While the meat was roasting, I made the a vinegar barbecue sauce. I do product testing a couple of times a year and now had a Holland House Red Wine Vinegar to test. The recipe called for cider vinegar; I substituted the red wine. The other ingredients were yellow mustard, ketchup, sugar, garlic, cayenne, and black pepper. This is simmered until thoroughly mixed and set aside. When the pork was shredded, I added some of the sauce and saved the rest to add as desired.
The slaw was mostly my own. I don't care for 'creamy' coleslaw, made with mayonnaise. As long as I was testing the red wine vinegar I used it in the slaw as well. I bought a bag of green and red cabbage with carrots. I added chopped cilantro, diced jalepeno, and orange bell pepper. The dressing is red wine vinegar, EVOO and salt. Very crunchy and an excellent compliment to the pulled pork.
I served it on a sliced toasted Ciabatta roll, though it was just fine served without the roll.
A small dish of ice cream cooled off my pallet.
The table was excellent and I will do pulled meat again, perhaps chicken?
I will be taking a couple of weeks off for vacation. When I come back, I plan to cut back on 'red' meat and my table will be more vegetable/fruit/grain showplaces. We shall see how that goes. Have a great couple of weeks and Happy Memorial Day. Let's remember out service people; past and present.

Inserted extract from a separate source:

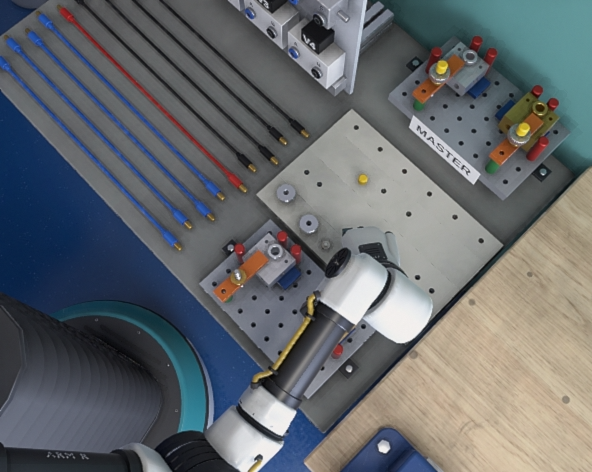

Another tasty post. Everything sounds great! I did a similar pork and vinegar BBQ sauce a couple of years ago. I really enjoyed this style of sauce - very flavorful but not heavy. You could still taste the meat. The slaw sounds like a good accompaniment. I really like the bagged slaw. It is so versatile. Mary bought a bag a few weeks back, and used half in pad thai. With the other half, I made a vinaigrette slaw. (We too are not big fans of the mayo based stuff.) Looking forward to hearing about your trip to Hilton Head.